To learn more about how circadian genes are regulated, Takahashi’s team measured the presence of exon RNA and intron RNA in their cells separately.

If the gene expression cycles were being controlled entirely at the level of transcription, exon and intron RNA would always increase and decrease at the same time. But the researchers found something different. More than 2,000 genes showed daily cycles of expression at the exon level, but fewer than 1,400 genes showed circadian patterns at the intron level. Moreover, the intron RNA transcripts that cycled all peaked at the same time, whereas the exon RNA transcript peaks were scattered throughout different times of day.

“When we compared the intron- and exon-cycling gene sets, we found very little overlap,” Takahashi says. “Only about 22 percent of the exon-cycling genes are being regulated at the level of transcription.” For the other 78 percent of exon-cycling genes, the increases and decreases must be happening at a later level of regulation, rather than the initial transcription of DNA to RNA, since the intron and exon RNA transcripts don’t match up.

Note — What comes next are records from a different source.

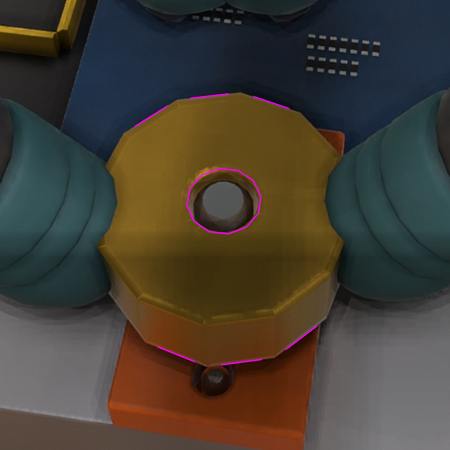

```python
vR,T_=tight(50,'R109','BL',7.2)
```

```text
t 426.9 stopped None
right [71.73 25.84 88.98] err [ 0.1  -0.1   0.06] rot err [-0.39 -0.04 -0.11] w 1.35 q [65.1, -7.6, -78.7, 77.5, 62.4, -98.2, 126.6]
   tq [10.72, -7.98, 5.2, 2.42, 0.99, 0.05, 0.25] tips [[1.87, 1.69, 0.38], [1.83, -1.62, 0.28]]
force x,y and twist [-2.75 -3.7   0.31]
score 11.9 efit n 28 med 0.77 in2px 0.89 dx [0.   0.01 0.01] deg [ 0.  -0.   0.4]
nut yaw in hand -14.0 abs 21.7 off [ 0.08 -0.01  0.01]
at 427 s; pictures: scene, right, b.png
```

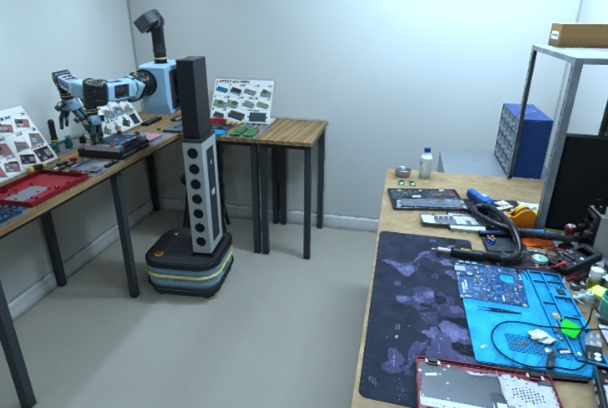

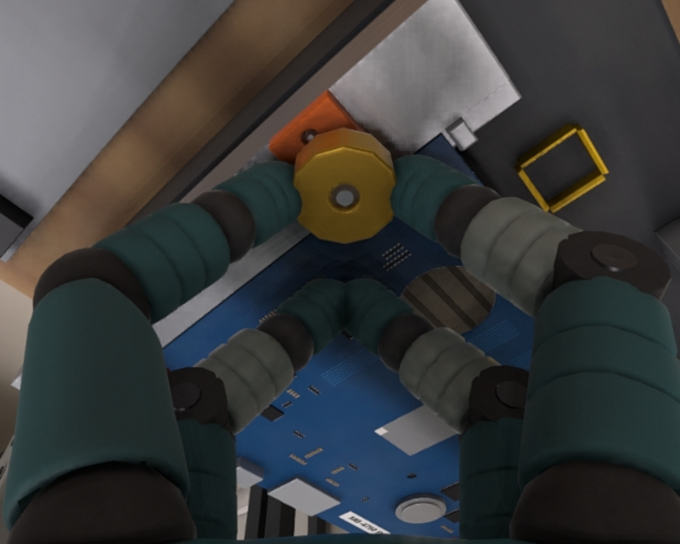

To delve further into how regulation is occurring in the genes that do have cycling at the transcription level, and figure out why they are all peaking at the same time, Takahashi and his colleagues tested the timing of the first step in transcription, the binding of RNA polymerase II to the genes. That binding, he discovered, was occurring much earlier in the day than the gene transcription. CLOCK and BMAL1, the activators of transcription, recruit RNA polymerase II at the beginning of the cycle, but are repressed by the presence of the inhibitor, CRY1. As a consequence, RNA polymerase is poised or paused for a few hours before it can begin transcription. Thus, the circadian-rhythm-dependent steps involve both RNA polymerase recruitment and the release from the poised state.

“What we ended up discovering was that RNA polymerase II initiation is circadian on a genome-wide level,” says Takahashi. “Along with the global regulation of RNA polymerase II and transcription, we also found a global regulation of chromatin state by the circadian clock. Histone proteins that are critical for maintaining the integrity of DNA were also modified extensively on a circadian basis across the genome.” This suggests that virtually every gene has the potential to be modulated along with the circadian cycle, he says. The next step, he adds, is to figure out how RNA polymerase is controlled on a daily basis and what makes the polymerase pause on some genes at certain times of the day. And, of course, the question of how other RNA molecules are being regulated after transcription still remains.